You’ll hear us often recommend that a first step in calming a high-energy dog is to give him an outlet to burn off energy. A tired dog is a good dog. But, how much exercise do dogs need? How much exercise is too much?

The amount of exercise dogs need depends on your dog’s age, size, breed, and overall health. Younger dogs and puppies tend to require more physical activities; as dogs age, their activity levels lessen. If you’re trying to figure out the best exercise routine for your dog (and maybe for you too?), we’ve broken down experts’ recommendations for physical stimulation by breed types.
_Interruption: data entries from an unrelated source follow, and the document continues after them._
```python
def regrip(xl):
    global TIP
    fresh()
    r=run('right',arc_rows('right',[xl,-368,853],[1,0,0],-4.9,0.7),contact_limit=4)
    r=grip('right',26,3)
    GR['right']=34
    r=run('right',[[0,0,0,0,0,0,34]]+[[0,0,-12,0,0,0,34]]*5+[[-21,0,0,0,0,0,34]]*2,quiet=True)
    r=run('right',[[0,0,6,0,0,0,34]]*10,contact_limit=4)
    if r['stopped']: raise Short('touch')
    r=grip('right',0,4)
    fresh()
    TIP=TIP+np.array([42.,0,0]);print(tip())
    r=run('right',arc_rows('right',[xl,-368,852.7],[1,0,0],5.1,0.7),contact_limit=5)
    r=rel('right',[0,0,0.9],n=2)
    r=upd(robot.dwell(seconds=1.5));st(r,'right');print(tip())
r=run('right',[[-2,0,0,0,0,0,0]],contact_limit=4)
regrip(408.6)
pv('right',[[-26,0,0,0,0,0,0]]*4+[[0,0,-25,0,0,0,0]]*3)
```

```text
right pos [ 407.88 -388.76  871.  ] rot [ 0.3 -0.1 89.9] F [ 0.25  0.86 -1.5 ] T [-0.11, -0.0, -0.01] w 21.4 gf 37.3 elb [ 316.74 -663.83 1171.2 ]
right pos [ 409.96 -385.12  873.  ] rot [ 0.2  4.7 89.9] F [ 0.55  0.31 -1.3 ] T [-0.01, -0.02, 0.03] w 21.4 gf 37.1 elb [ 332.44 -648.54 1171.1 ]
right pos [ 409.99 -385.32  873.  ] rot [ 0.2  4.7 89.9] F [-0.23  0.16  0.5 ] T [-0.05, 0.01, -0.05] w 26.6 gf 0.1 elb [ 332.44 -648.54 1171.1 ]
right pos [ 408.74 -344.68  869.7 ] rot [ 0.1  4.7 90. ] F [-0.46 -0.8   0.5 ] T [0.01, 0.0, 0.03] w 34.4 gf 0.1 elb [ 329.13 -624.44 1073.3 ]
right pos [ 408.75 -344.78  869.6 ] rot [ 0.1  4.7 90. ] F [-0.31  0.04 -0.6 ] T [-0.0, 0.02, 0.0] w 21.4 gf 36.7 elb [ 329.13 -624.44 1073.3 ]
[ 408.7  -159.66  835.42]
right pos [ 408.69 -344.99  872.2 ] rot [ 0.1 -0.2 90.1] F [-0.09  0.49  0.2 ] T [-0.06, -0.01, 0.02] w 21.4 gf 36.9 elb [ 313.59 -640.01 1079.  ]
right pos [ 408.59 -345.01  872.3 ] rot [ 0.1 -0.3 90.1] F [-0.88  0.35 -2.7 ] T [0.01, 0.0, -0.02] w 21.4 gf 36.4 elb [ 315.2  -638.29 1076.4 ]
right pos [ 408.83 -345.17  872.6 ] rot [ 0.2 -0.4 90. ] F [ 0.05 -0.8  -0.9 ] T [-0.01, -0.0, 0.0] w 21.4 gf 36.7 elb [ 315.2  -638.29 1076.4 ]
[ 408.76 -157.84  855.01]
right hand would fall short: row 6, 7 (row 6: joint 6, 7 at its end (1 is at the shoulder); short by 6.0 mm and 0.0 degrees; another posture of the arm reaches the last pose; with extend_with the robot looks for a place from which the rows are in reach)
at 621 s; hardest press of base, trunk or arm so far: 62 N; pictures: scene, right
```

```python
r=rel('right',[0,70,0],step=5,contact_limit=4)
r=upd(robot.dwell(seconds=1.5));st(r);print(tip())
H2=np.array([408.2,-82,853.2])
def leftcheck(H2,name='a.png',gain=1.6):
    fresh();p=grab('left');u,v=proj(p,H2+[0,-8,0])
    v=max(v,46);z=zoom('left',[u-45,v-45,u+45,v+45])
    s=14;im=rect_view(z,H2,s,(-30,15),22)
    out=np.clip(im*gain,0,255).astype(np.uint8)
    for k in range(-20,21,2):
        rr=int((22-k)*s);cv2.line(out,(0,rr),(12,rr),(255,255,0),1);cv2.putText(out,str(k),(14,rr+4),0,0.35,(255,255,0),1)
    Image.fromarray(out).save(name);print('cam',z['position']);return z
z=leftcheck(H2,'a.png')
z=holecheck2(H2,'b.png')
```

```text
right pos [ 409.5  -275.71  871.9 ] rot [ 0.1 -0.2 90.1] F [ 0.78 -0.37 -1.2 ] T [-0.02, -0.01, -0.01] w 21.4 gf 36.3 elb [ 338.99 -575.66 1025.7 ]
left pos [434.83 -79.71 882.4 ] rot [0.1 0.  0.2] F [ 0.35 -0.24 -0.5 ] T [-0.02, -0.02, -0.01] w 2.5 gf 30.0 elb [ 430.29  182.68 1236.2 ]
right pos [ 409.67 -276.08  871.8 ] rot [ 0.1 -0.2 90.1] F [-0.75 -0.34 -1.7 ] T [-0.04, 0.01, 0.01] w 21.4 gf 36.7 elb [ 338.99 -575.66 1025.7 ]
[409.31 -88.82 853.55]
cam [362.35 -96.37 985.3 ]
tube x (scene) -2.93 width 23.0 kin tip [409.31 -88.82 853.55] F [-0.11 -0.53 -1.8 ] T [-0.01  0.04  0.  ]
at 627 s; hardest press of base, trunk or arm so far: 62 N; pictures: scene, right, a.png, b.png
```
Always talk to your veterinarian about the best exercises for your specific dog, whether it’s walking, fetching, swimming, running or other healthy activities you can do together. Ask your veterinarian if your dog has any physical limitations, such as hip dysplasia, a condition that commonly affects larger dog breeds, as well as midsize dog breeds including pugs and bulldogs.

High Energy Dog Breeds

Some dog breeds tend to be innately more active than others. This can be traced back to their ancestry and the reasons they were bred — breeds like shepherds were bred to work on farms, so they tend to be higher energy. So, if you have one of these breeds or a mixed breed with ancestry that tracks back to one of these breeds, you’ll want to arrange a lot of exercise for them.

If you’re considering adopting a new dog and researching the best breeds for apartments or small spaces, the following list might not be the best match, especially if you don’t have a yard where they can run free and burn energy.

The American Kennel Club lists the following breeds among their list of high-energy dogs. You’ll note that a lot of them fall into the working, herding, and sporting groups of dog breeds.

High-energy dogs should get 60 to 90 minutes of rigorous exercise a day, and you can split this up into two or three separate play sessions. A 20-minute walk before you head off to work, followed by an afternoon tug-of-war session might be enough to help these breeds burn pent-up energy.

Sometimes you need a break from endless rounds of tug-of-war and fetch. This toy suctions to your floor, so your dog can play on his or her own.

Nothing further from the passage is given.